La doctrine « Cloud au centre » privilégie les clouds internes de l'État, Pi et Nubo, ainsi que les offres qualifiées SecNumCloud pour les données les plus sensibles. Le marché cloud porté par l'UGAP représente désormais 203 millions d'euros, dont 88 % de la dépense bénéficie à des acteurs français.

La souveraineté se mesure aussi par les usages  

Le rapport montre que la souveraineté numérique ne repose pas uniquement sur des datacentres ou des infrastructures cloud elle dépend aussi de l'adoption d'outils collaboratifs conçus pour le secteur public, à travers LaSuite numérique, qui rassemble Tchap, Visio, FranceTransfert, Docs, Grist et l'Assistant IA.

Tchap compte désormais 368 000 utilisateurs actifs chaque mois, tandis que Resana dépasse les 450 000 comptes. Côté infrastructure, le Réseau interministériel de l'État raccorde 14 000 sites et garantit l'interfonctionnement du système d'information de l'administration pour un million d'utilisateurs.

L'IA ne transforme pas seulement les services : elle transforme aussi la gouvernance  

Le rapport 2025 rappelle que la réussite d'un projet d'IA ne dépend pas uniquement des technologies utilisées, mais aussi de la capacité à piloter efficacement les investissements.

En 2025, la DINUM a accompagné 59 projets numériques, représentant 4,53 milliards d'euros, soit une hausse de 30 % en un an. 74 % de ces projets disposent désormais d'indicateurs d'impact, contre 61 % l'année précédente.

Pendant longtemps, la réussite d'un projet numérique se mesurait essentiellement au respect des délais ou du budget. Désormais, les administrations cherchent également à évaluer les bénéfices réels pour les agents et les citoyens — une culture de la mesure qui pourrait devenir l'un des principaux leviers de réussite de l'IA secteur public dans les années à venir.
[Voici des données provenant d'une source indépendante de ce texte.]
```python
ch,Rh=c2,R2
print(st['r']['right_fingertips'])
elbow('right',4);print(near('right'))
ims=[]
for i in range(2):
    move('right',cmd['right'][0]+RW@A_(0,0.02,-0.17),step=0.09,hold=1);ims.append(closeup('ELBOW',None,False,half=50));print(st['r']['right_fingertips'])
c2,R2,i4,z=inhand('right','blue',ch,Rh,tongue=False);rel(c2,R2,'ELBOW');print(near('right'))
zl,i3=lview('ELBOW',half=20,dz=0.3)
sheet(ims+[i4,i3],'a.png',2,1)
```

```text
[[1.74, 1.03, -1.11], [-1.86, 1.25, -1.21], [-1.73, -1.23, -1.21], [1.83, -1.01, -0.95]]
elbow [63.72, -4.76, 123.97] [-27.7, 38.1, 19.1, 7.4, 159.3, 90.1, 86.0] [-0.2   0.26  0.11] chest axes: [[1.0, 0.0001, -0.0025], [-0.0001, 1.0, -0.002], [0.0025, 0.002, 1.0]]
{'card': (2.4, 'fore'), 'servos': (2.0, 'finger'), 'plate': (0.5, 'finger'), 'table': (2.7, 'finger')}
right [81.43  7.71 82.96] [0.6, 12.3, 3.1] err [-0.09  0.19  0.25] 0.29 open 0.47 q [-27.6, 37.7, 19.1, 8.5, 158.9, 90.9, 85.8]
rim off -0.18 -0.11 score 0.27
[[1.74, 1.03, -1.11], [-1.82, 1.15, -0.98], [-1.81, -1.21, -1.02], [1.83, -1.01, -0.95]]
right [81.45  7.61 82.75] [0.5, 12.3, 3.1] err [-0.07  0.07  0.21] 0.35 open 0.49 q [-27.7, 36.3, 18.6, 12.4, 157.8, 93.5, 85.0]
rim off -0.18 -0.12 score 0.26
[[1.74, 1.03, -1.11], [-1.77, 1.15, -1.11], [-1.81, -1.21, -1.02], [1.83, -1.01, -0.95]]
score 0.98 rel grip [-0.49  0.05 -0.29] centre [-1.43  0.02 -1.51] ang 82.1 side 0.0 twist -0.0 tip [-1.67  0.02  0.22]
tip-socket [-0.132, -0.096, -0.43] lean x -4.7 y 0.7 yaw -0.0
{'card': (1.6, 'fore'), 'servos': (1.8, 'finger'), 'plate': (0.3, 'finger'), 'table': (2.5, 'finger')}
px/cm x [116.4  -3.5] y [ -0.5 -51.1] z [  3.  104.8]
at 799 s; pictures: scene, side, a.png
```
Une ambition qui dépend encore des équipes IT   

Le rapport insiste enfin sur un point souvent moins médiatisé : la technologie ne suffit pas. La création de 345 postes destinés à réinternaliser certaines compétences stratégiques a permis une économie nette estimée à 18,3 millions d'euros.

Cette décision illustre une réalité essentielle : développer une stratégie d'IA ne consiste pas uniquement à choisir les bons modèles. Les administrations devront également disposer d'équipes capables de superviser les infrastructures, de sécuriser les identités numériques, d'assurer la disponibilité des services et de surveiller les performances des environnements cloud.

Conclusion  

Le rapport 2025 de la DINUM montre que l'administration française entre dans une nouvelle phase de sa transformation numérique. L'enjeu n'est plus de démontrer le potentiel de l'intelligence artificielle, mais de créer les conditions de son adoption à grande échelle.

En misant simultanément sur une IA mutualisée, un cloud souverain, des infrastructures de confiance et une gouvernance renforcée, l'État cherche à construire un modèle où innovation et souveraineté avancent de concert. Pour les équipes IT, cette évolution rappelle une évidence : une stratégie d'IA secteur public ne se limite pas au déploiement d'assistants intelligents. Elle repose avant tout sur des infrastructures résilientes, une gestion rigoureuse des données et une capacité à maintenir des services fiables dans un environnement numérique toujours plus complexe.